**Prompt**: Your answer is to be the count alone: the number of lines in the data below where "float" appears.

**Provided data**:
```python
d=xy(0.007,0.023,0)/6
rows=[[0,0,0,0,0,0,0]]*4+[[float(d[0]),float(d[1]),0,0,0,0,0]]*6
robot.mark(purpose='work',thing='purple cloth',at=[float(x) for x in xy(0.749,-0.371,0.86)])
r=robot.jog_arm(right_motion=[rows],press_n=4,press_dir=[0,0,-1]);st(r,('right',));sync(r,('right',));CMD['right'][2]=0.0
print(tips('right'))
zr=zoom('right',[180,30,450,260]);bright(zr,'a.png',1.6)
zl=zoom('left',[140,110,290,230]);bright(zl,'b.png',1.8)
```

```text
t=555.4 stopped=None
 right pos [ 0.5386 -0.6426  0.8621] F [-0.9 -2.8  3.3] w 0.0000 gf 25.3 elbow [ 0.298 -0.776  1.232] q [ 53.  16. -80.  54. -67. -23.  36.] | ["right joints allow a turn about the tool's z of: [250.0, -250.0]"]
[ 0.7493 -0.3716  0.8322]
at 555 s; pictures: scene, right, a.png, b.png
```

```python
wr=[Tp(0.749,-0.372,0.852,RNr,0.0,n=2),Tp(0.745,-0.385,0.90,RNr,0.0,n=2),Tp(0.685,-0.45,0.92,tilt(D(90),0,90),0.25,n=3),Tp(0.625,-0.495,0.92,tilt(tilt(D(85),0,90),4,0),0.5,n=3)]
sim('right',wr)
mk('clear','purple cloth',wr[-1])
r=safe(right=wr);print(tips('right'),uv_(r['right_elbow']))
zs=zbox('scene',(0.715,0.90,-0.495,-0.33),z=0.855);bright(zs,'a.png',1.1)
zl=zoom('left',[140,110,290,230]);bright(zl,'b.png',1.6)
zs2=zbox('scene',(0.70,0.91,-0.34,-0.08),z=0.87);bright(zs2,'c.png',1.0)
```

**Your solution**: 2